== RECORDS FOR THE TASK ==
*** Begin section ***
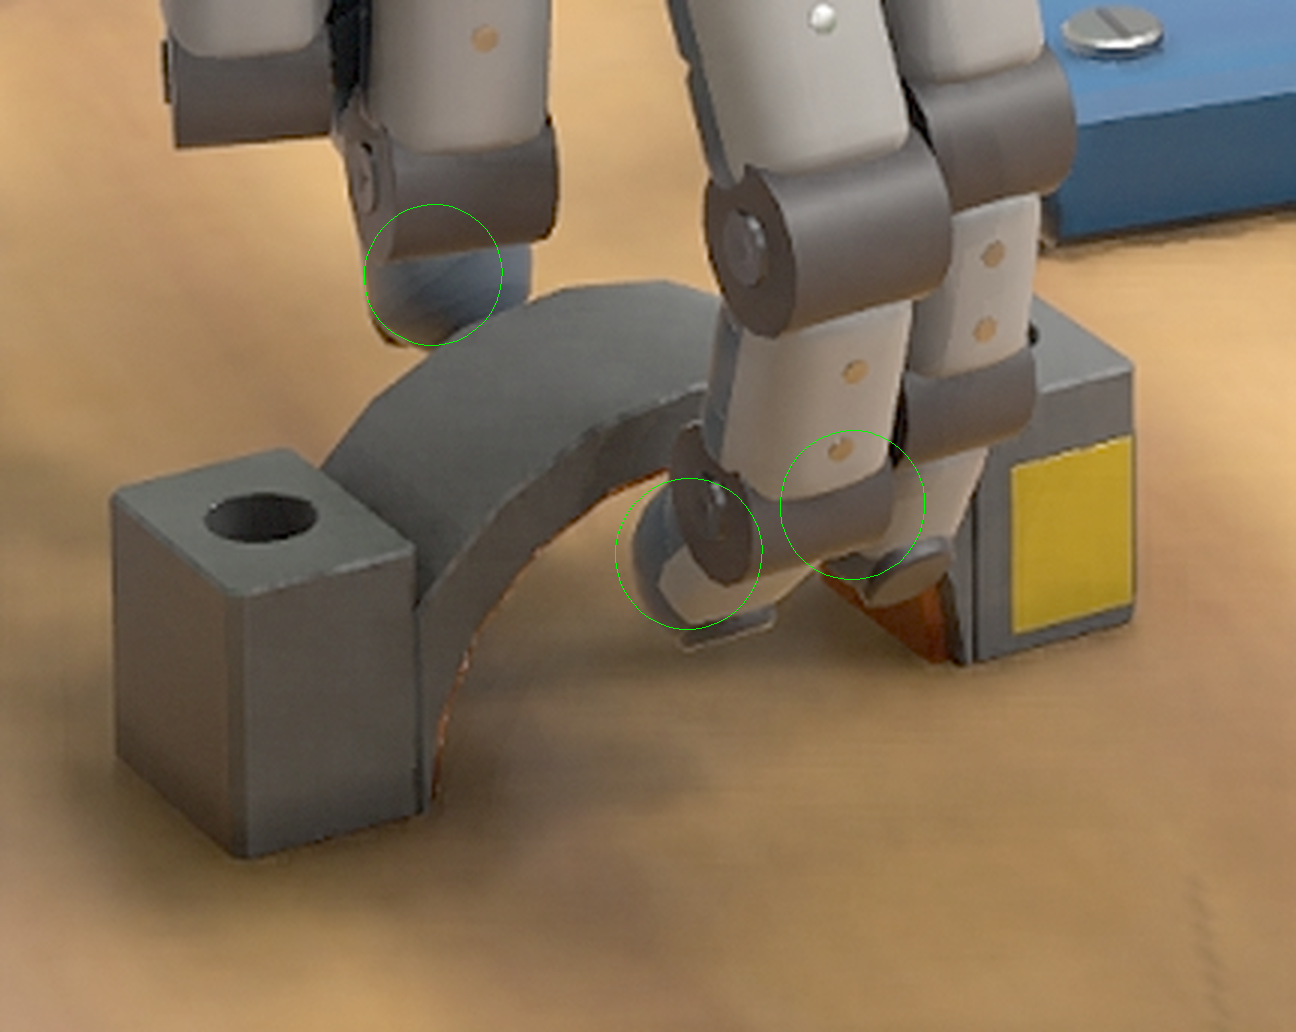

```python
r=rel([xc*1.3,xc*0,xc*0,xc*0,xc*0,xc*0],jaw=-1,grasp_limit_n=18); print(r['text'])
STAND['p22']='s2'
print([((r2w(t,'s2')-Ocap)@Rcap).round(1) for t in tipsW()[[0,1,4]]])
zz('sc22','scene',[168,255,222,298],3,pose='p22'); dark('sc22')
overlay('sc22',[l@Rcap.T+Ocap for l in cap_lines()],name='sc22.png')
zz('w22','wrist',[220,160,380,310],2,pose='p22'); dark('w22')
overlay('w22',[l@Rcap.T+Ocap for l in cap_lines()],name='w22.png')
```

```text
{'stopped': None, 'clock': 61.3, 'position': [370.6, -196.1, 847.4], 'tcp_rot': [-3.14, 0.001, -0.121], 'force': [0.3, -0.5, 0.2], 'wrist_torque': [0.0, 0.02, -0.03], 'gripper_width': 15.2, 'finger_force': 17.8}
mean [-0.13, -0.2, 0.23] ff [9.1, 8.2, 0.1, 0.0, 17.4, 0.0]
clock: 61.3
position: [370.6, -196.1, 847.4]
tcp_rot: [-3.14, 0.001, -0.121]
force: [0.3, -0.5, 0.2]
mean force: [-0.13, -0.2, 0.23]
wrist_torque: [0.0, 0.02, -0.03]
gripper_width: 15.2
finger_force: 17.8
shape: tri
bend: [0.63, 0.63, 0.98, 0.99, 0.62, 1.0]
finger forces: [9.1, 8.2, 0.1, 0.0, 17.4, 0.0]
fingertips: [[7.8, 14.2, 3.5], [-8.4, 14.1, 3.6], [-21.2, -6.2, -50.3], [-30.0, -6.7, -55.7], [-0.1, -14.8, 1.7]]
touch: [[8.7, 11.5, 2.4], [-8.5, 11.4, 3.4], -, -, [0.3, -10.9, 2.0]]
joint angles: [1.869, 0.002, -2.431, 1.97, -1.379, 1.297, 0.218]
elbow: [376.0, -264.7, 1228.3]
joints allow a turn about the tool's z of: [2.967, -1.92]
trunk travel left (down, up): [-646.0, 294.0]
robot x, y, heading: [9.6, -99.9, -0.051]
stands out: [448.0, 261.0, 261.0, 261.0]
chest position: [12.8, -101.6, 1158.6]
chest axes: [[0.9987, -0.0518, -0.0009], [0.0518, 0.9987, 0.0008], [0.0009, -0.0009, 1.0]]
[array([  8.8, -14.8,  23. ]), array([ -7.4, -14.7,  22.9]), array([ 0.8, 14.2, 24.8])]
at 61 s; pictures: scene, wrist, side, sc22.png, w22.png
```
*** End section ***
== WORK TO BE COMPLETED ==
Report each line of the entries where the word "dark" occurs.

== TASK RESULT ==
zz('sc22','scene',[168,255,222,298],3,pose='p22'); dark('sc22')
zz('w22','wrist',[220,160,380,310],2,pose='p22'); dark('w22')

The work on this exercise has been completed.